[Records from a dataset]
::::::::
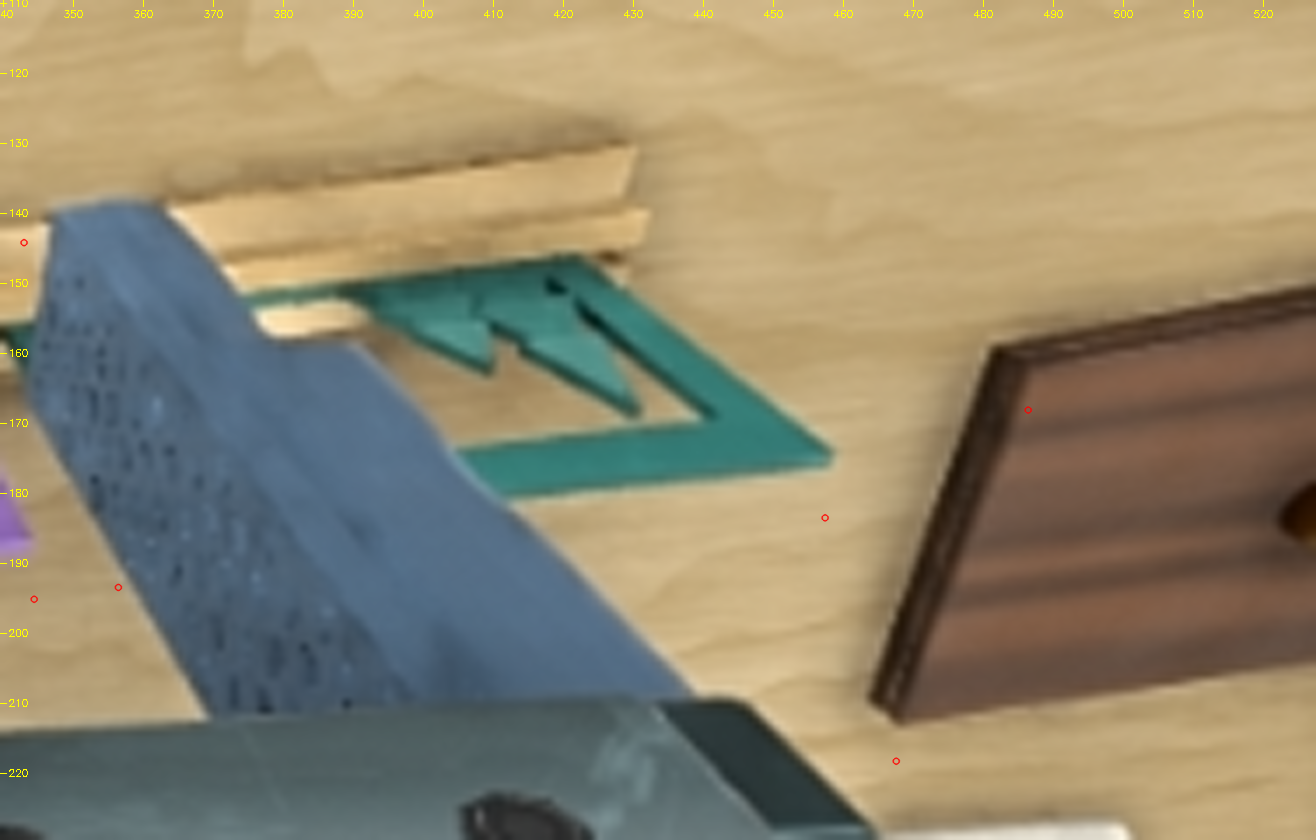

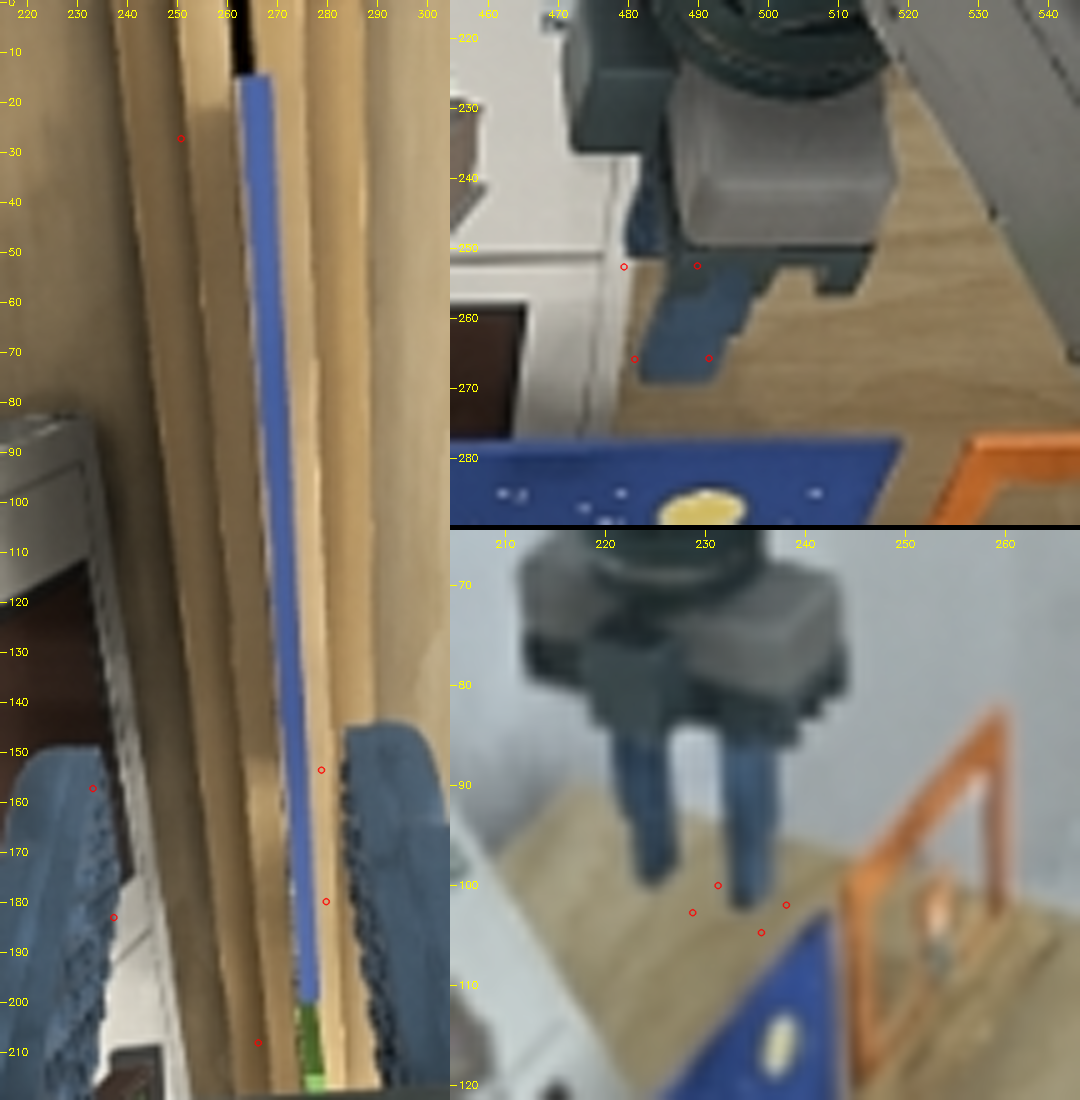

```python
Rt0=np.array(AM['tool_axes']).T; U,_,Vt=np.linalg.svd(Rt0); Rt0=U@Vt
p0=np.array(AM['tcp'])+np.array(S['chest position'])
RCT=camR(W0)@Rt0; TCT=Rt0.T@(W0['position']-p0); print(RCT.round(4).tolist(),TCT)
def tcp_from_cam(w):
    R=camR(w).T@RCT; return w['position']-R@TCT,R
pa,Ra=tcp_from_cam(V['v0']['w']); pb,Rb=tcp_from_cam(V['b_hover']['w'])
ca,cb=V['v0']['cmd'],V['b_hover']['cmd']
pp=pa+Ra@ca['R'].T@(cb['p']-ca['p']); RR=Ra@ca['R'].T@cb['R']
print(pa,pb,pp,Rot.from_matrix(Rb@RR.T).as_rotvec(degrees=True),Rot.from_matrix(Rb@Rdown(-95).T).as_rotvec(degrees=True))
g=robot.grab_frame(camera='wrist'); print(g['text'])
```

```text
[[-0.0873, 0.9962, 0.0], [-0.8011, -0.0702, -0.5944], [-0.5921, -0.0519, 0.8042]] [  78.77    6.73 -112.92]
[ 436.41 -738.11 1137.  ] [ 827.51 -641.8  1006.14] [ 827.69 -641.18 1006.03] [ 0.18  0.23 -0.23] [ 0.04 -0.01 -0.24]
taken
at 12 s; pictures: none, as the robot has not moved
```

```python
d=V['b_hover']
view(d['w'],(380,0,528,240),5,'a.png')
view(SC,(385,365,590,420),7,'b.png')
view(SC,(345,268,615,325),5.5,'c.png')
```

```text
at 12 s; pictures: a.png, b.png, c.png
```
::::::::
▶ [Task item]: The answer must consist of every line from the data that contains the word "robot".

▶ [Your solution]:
g=robot.grab_frame(camera='wrist'); print(g['text'])
at 12 s; pictures: none, as the robot has not moved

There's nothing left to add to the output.